Quote:
Originally Posted by Fat Charlie
I swear I posted this this morning, but somehow it didn't stick. I'll summarize.
Arragonis- I know places where you can wander all day without seeing anyone. We call that normal here. Over your way, the land was developed before transportation existed, and the land is quite finite. The US grew with the idea that land was cheap, and everything since the 1940s was with the idea that not only was land cheap, but gas was cheaper- so the scattered towns became scattered themselves. Every small town doesn't have everything you need anymore, and delivery doesn't exist.
|
The UK is kind of small in terms of land mass but there are places which have not been developed. When I used to think of Japan I used to visualise a landscape of buildings, factories and large populations. I've looked more and its more complicated than that - it has mountains, quiet forests, shoreline - all the things we have here. The UK is the same - visit London or the South East and it is mostly concrete which some (very expensive) green bits. Here in Scotland once you get out of the central belt (the bit between Edinburgh on the East and Glasgow in the West) it is open countryside. Go 50 miles north it is almost wilderness.

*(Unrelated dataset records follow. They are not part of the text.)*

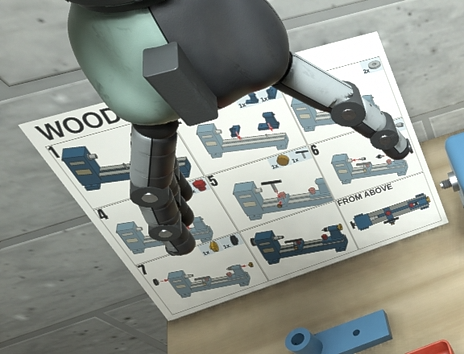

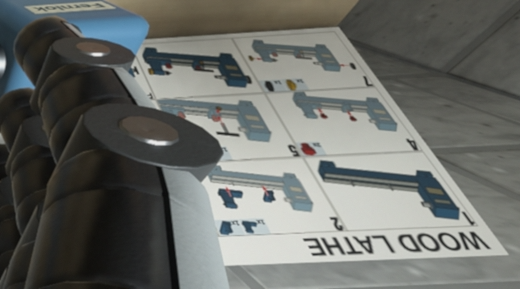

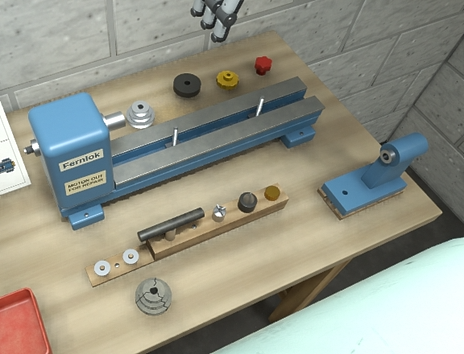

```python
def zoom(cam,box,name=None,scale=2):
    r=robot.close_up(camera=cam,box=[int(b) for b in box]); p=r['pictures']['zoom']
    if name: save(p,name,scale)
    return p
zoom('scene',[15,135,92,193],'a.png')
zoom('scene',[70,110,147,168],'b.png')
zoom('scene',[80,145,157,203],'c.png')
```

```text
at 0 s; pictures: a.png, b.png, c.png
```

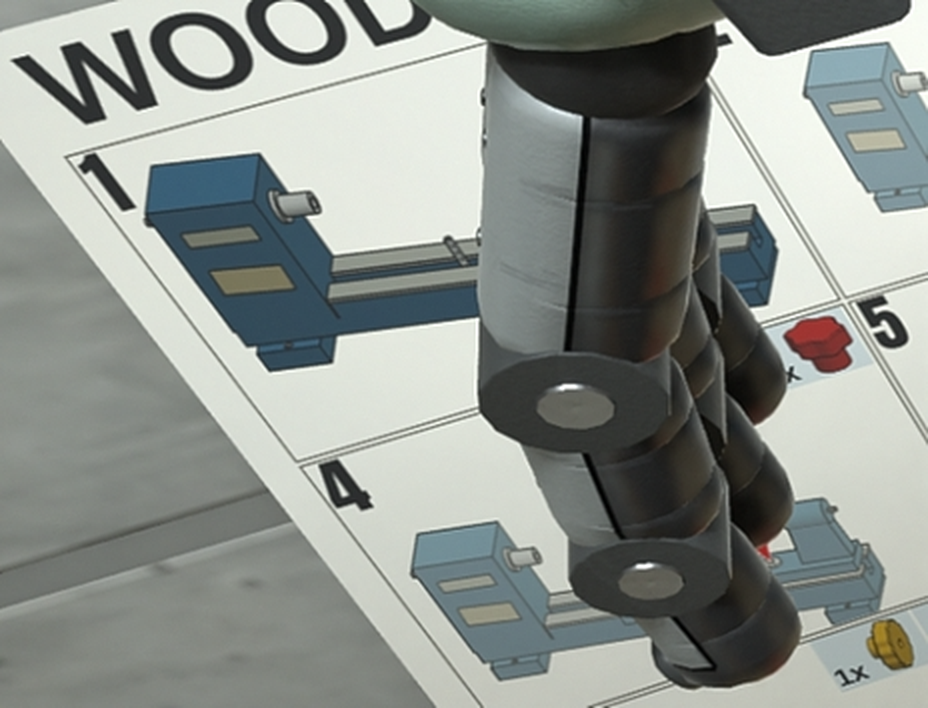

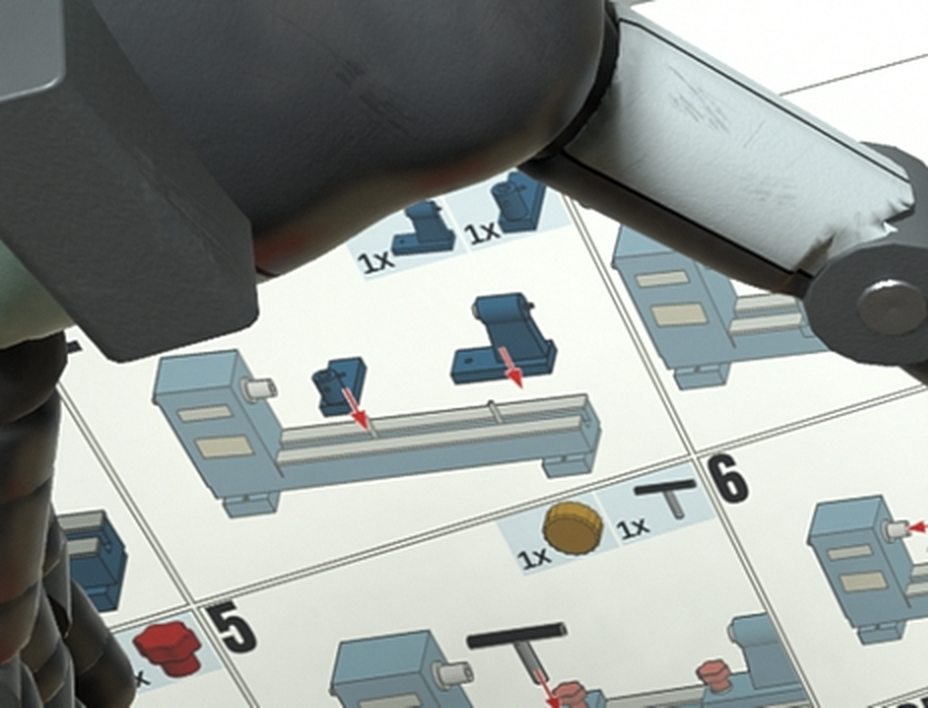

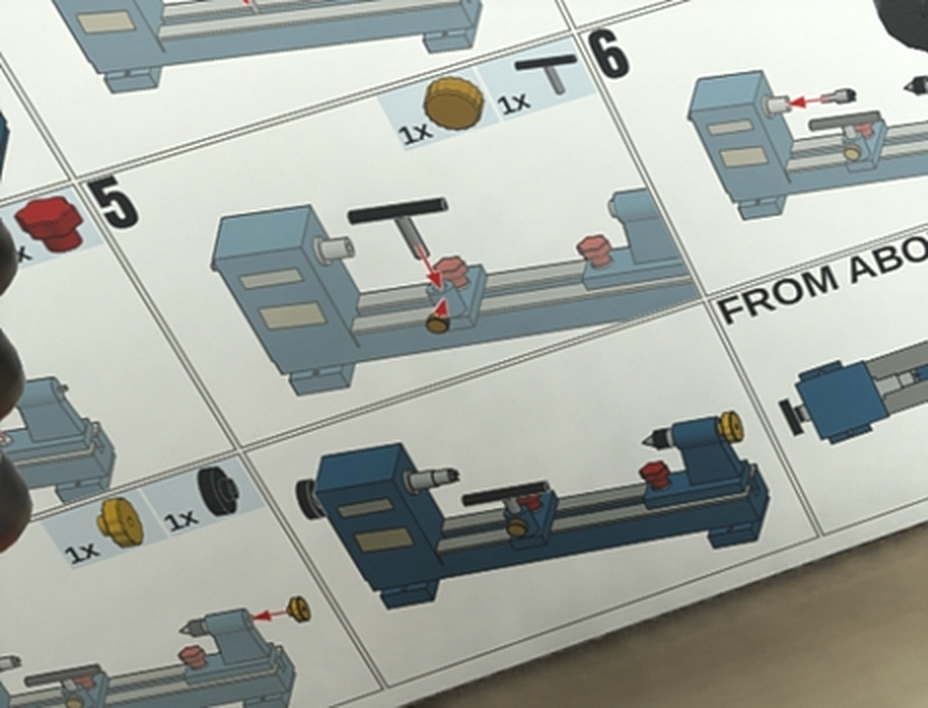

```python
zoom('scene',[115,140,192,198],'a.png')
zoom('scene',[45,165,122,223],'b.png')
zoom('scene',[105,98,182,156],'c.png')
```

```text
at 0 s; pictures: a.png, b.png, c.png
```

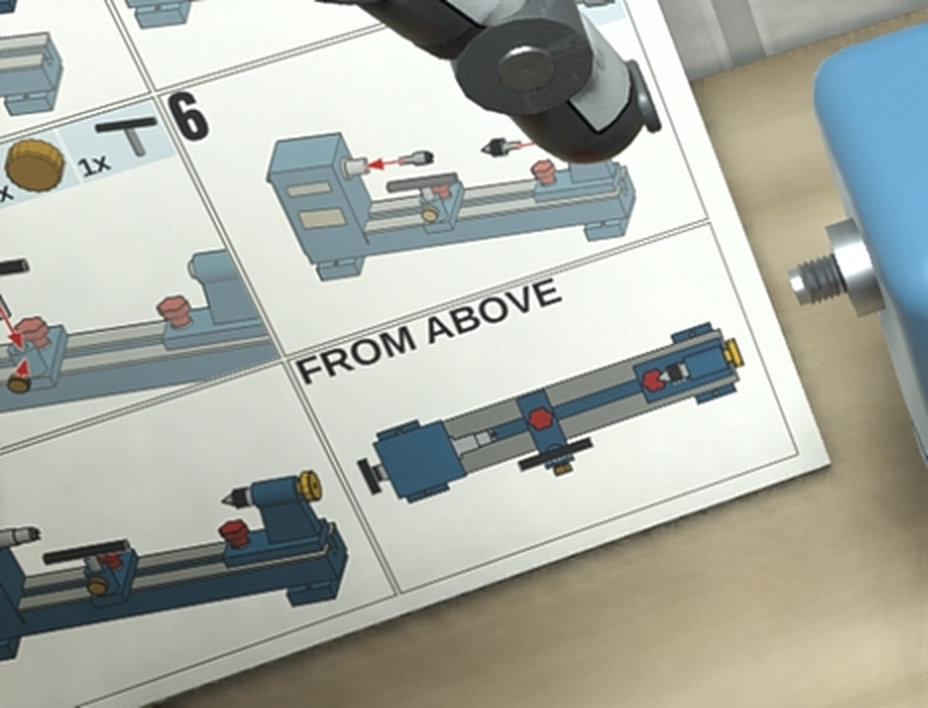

England is the same - divided east to west by the penines and the peak district. Travel 30 minutes out of Leeds (large city) or Manchester on the other side and it is a wild and beautiful mountain landscape.
Quote:
Originally Posted by jamesqf
...After all, very few of us try to cut boards or drive screws with a hammer, we use a tool suited to the job.
|
This kind of links back to my original point. I have had the requirement for a truck like vehicle 2 times in the last 10 years. If I had to pay an expensive price for a tool (e.g. > £200 ~ $320) I would probably look towards buying or hiring it instead - e.g. I didn't buy a chainsaw the one time I needed it when I moved house I rented one and I've never needed one since. A truck would set me back probably £2-3K at the least and then I have the cost of tax and insurance for something I don't really need.
I have quite a few American based friends and 2 have SUVs and trucks. One uses it every day and bought it because she thinks its safe (gets 17 MPG on a good day and it spends weeks at a time getting it's gearbox rebuilt) and the other does 190 miles a year towing a boat in and out of the water.
The latter I would suspect falls under the title of "useful tool", the former not so much.